College Myth: I Don’t Need to Fill Out the FAFSA; I Won’t Get Financial Aid

There are students who think they’re won’t get financial aid from the federal government. Therefore, they sometimes don’t see the point in filing the FAFSA (Free Application for Federal Student Aid). However, these students don’t realize that they may be missing out on grants and scholarships from their college. They’re even missing out on low-interest-rate federal student loans. Even families making more than $100,000 should still fill out the FAFSA.

Unless you are planning to pay full sticker price out of pocket for college (and you don’t mind), it is almost always a good idea to fill out the FAFSA.

A student filling out papers with a pen.

The FAFSA isn’t just used by the federal government

Many colleges, especially private ones, offer need-based grants and scholarships called institutional gift aid. This is on top of what the federal government offers. Different colleges offer varying gift aid, and colleges award the most aid to middle-class families. That doesn’t mean that students in other financial classes can’t or won’t get gift aid though. As long as you file the FAFSA, you have a chance of getting some form of gift aid.

Most institutions use the FAFSA to determine your eligibility for institutional need-based aid. If you don’t file the FAFSA, you could be paying thousands more for college than needed.

The US Department of Education offers more than just grant funds

Government aid programs only consider giving aid to students who filed the FAFSA. That includes federal student loans and work-study programs available to students from families with all ranges of income.

Federal student loans are often much cheaper than private student loans. Not only do federal loans generally have lower interest rates, but most also have a six-month payment grace period, and some don’t begin accruing interest until after graduation. If you have to take out a student loan, try to take out federal loans. Private loans are a last resort because they usually have higher interest rates and fewer repayment benefits and plans.

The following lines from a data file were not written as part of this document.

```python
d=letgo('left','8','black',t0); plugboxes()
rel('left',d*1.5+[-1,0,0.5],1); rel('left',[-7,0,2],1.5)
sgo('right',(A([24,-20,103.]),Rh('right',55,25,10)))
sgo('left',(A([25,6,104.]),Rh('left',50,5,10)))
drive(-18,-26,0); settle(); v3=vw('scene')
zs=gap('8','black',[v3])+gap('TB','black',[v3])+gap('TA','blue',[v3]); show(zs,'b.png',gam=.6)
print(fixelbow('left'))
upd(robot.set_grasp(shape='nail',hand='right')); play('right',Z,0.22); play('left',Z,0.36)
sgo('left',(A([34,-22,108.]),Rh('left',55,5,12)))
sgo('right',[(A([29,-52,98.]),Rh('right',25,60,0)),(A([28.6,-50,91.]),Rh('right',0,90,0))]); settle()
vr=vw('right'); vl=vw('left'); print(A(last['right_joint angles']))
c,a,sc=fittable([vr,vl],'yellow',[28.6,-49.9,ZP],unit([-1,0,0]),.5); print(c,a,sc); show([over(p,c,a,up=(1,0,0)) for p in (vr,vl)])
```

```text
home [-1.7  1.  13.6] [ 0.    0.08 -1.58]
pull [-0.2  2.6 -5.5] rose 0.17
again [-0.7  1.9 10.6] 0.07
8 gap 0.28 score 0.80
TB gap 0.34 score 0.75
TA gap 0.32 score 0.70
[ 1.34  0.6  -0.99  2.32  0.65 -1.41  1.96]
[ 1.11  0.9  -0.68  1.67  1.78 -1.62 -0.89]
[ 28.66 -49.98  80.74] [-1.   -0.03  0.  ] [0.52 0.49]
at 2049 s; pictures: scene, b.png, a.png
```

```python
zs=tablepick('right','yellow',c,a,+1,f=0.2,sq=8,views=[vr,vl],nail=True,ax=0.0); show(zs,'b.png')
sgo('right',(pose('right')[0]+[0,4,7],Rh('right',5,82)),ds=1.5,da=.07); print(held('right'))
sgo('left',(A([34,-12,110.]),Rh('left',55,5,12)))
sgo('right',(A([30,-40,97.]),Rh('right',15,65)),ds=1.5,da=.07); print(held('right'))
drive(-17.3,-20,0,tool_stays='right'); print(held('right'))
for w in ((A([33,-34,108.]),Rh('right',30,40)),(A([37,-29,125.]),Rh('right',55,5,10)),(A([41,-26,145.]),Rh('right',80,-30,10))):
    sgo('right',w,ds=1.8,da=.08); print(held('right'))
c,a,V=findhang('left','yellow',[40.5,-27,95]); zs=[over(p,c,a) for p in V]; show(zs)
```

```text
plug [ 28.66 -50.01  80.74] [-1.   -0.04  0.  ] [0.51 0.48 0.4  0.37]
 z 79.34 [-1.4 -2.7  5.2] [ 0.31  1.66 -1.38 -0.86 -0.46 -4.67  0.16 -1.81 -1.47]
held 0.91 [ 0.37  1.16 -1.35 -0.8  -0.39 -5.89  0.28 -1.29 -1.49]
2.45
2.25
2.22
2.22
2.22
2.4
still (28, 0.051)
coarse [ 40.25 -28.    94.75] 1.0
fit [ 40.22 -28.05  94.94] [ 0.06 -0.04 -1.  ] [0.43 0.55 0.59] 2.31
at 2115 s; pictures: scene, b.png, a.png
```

The US government also funds the Federal Work-Study Program. If work-study is part of your financial aid package, the government subsidizes part of your wages at a part-time campus job. Jobs vary from campus to campus, but there’s a wide variety of jobs available. From library assistant to IT support, you’ll most likely find a work-study job that suits your interests.

State governments also use the FAFSA to determine your eligibility for state-level financial aid. Most states have at least one grant or scholarship program available to in-state students who qualify.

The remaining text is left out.